Foyle’s War memories
A week of Foyle’s War on ITV 3 allows the evening to close in a mood of quiet and calm contentment. All of the episodes have been repeated and repeated again, the storylines are so familiar that it is almost possible to predict the next scene. There is something unendingly fascinating about the programme; in part, the fascination derives from Michael Kitchen’s brilliant creation of Detective Chief Superintendent Foyle as an urbane and unconventional policeman working in a seaside town during the Second World War; in part, it is because the programme finds a deep personal resonance.
Foyle’s War is the world of stories heard during my childhood. It is a place where small boys wrapped in too large coats, and carrying gas masks held in boxes on string, could have been contemporaries of my father.
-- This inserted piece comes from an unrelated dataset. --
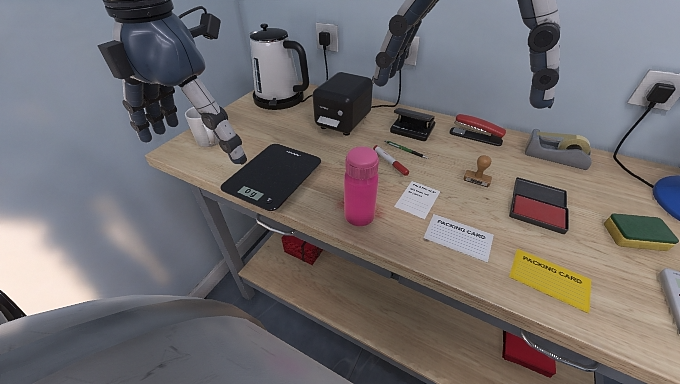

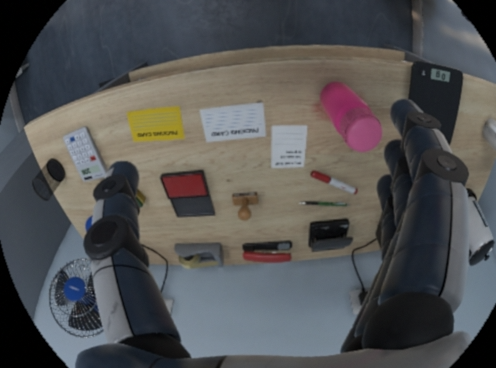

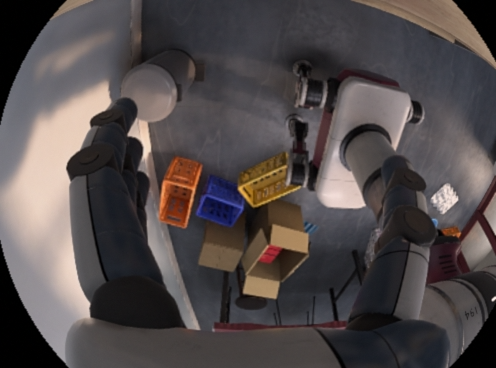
The firemen in Foyle’s town of Hastings might have had a comparatively quiet time compared with my grandfather who served with the National Fire Service in London, but their task would have been frequently just as grisly. Black and white photographs of my grandmother from the war years show a woman who would have mingled easily with those encountered by Chief Superintendent Foyle.
Foyle’s War is more than a detective drama, it is a view into a world that could only be glimpsed in family reminiscences and photograph albums. Even the interiors of the houses are evocative of the Chiswick home of my grandparents, the furnishings, the light fittings, the decor. My grandfather might have sat comfortably in one of the armchairs looking through the stamp collection that was his great passion, he might have enjoyed growing his chrysanthemums in one of the neat gardens Foyle passes in the course of his investigations. My grandmother, ever diligent, would have been busy in house and garden; making the best from the rations on which the family lived; growing fruit and vegetables on the allotment; worried every night about the safe return of her husband; listening for the sirens that would impel her to take my aunt and father to the air raid shelter.
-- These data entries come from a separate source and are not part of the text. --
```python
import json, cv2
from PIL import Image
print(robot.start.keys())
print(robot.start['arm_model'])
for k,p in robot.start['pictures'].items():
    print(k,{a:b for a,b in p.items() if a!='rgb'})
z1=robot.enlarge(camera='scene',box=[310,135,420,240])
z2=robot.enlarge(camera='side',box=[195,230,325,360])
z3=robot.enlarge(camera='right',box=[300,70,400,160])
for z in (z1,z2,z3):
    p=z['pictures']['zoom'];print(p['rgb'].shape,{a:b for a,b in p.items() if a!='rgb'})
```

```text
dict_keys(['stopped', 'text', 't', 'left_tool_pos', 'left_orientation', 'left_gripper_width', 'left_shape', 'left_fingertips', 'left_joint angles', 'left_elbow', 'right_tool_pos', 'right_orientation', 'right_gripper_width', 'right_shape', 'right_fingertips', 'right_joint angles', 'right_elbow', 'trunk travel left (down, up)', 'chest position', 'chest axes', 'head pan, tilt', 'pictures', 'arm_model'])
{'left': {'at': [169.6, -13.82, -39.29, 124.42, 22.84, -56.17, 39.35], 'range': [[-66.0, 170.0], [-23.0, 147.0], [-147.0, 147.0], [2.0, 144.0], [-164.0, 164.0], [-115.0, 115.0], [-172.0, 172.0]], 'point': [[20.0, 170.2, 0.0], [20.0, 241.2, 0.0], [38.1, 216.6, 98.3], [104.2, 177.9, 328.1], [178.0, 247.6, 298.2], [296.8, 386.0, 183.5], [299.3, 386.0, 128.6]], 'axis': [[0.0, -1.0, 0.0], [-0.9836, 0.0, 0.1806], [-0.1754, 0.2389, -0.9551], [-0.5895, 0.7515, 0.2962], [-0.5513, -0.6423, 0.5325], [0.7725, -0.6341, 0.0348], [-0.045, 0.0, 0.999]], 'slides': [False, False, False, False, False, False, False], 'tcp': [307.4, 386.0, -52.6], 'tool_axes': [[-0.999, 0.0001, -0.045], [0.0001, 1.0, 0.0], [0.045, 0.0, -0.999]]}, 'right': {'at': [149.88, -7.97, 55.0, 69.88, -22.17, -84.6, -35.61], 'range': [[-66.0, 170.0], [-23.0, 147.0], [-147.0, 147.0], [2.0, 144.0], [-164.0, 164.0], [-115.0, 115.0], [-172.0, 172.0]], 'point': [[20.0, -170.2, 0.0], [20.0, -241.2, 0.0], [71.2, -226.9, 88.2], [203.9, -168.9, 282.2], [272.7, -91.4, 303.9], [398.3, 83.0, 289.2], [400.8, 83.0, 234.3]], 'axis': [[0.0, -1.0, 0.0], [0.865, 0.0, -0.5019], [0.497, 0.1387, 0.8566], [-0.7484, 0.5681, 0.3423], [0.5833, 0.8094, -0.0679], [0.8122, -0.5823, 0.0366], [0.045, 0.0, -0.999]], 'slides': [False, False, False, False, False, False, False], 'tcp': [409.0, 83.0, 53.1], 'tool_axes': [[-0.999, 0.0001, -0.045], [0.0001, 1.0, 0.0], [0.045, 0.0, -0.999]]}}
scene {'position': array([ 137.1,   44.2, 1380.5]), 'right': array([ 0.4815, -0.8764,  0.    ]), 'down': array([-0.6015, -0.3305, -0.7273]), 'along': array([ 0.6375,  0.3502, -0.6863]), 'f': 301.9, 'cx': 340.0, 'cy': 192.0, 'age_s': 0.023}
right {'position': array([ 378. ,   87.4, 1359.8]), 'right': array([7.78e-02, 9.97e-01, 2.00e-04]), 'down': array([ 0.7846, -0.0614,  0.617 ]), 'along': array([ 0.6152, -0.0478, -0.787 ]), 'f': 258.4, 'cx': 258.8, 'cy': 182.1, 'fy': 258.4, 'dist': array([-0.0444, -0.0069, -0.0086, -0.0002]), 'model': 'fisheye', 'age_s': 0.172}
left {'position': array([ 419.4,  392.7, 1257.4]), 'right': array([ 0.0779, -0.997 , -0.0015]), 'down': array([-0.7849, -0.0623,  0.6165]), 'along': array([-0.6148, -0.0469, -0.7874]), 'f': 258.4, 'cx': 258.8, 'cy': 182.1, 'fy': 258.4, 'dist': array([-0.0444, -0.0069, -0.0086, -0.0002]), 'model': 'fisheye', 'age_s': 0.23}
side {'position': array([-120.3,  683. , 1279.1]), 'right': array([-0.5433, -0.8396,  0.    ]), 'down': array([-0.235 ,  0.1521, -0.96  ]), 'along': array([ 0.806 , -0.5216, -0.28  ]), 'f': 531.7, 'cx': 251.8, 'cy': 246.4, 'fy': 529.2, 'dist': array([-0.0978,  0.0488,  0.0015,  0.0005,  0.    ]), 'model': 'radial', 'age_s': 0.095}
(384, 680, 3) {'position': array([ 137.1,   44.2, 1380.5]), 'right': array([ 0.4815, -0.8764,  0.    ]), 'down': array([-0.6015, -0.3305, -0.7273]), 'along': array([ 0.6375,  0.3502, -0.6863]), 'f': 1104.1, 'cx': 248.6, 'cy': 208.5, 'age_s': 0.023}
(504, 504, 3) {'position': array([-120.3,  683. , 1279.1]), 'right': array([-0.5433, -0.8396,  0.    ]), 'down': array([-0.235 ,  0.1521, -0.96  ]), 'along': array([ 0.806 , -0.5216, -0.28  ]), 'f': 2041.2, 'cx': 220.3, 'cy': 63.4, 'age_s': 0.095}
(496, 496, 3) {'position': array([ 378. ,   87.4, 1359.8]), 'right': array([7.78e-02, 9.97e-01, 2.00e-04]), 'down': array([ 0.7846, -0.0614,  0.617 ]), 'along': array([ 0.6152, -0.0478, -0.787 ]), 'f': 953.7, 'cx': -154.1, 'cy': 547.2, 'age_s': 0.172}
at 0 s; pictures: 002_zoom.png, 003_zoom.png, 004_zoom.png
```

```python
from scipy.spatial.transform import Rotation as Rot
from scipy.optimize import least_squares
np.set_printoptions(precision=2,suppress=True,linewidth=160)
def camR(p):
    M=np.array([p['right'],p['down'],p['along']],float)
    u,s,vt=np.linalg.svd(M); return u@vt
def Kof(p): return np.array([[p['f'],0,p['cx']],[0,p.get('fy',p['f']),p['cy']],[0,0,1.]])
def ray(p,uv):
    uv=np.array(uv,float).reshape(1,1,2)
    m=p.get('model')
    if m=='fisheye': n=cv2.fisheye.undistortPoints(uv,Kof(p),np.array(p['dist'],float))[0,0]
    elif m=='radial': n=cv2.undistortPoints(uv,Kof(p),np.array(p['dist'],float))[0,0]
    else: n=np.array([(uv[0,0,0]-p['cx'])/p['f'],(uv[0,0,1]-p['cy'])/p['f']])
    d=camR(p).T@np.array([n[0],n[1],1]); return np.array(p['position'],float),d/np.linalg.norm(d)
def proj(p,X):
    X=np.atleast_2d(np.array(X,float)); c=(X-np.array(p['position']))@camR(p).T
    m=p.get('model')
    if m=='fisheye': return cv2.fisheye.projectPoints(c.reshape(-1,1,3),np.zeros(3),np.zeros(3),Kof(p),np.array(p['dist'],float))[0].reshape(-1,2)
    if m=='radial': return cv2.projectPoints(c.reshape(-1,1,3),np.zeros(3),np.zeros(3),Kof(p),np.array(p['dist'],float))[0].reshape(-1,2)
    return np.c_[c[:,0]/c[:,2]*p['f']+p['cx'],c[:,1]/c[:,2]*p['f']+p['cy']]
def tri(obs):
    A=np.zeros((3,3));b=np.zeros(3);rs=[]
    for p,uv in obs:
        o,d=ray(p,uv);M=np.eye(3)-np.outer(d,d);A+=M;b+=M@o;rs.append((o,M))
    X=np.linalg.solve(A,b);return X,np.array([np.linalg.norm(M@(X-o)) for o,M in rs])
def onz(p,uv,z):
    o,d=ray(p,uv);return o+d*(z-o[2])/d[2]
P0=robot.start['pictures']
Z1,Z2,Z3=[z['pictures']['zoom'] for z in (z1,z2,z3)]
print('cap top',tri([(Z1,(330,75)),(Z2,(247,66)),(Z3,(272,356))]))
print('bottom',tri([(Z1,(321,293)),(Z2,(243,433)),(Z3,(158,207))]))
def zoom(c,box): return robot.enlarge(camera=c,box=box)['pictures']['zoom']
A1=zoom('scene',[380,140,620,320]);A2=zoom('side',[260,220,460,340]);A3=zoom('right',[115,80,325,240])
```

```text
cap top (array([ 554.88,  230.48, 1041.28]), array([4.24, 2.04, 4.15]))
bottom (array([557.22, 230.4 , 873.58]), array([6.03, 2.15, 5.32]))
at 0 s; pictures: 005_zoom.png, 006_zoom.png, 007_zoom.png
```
Perhaps Foyle had no equivalent in the real world, perhaps he is simply too brilliant, too percipient, to have had a counterpart among the policemen of the time, but the opportunity to have listened to the reflections of such a man would have helped complete a picture.
My grandfather died in 1972 at the age of 65, my grandmother in 1987 at the age of 76, neither would now have been thought old, but we thought so at the time. Perhaps they would have enjoyed Foyle’s War, or perhaps it would have been too real.